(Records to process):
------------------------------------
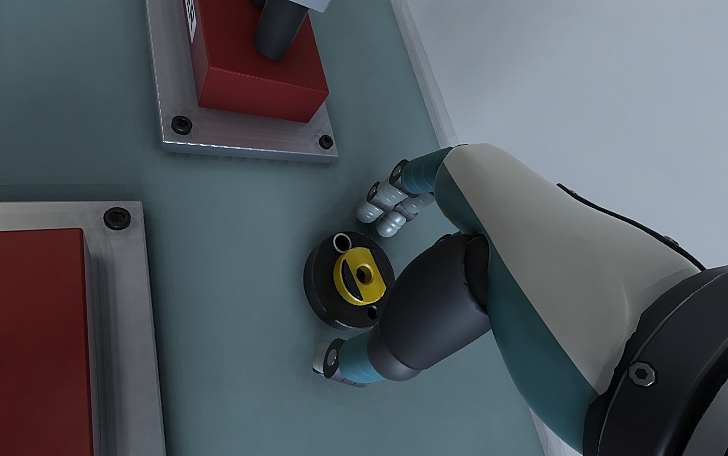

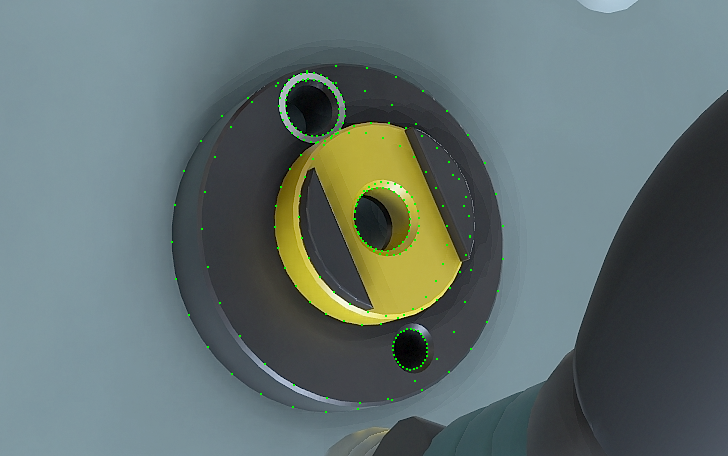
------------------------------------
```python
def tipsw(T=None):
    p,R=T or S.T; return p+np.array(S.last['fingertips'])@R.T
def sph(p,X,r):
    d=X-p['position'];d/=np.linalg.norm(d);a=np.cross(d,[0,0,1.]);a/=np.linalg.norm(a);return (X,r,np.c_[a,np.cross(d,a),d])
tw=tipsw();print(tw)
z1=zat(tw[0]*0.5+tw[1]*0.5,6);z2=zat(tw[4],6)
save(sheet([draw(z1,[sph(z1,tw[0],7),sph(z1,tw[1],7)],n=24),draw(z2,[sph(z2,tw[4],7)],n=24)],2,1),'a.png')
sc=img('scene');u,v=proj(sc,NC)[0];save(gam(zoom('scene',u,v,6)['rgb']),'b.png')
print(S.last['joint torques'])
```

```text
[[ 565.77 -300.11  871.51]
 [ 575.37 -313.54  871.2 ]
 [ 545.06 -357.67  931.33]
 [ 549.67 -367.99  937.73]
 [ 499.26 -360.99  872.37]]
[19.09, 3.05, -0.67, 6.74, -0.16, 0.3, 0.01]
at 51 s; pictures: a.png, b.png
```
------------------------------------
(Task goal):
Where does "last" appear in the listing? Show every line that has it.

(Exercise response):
    p,R=T or S.T; return p+np.array(S.last['fingertips'])@R.T
print(S.last['joint torques'])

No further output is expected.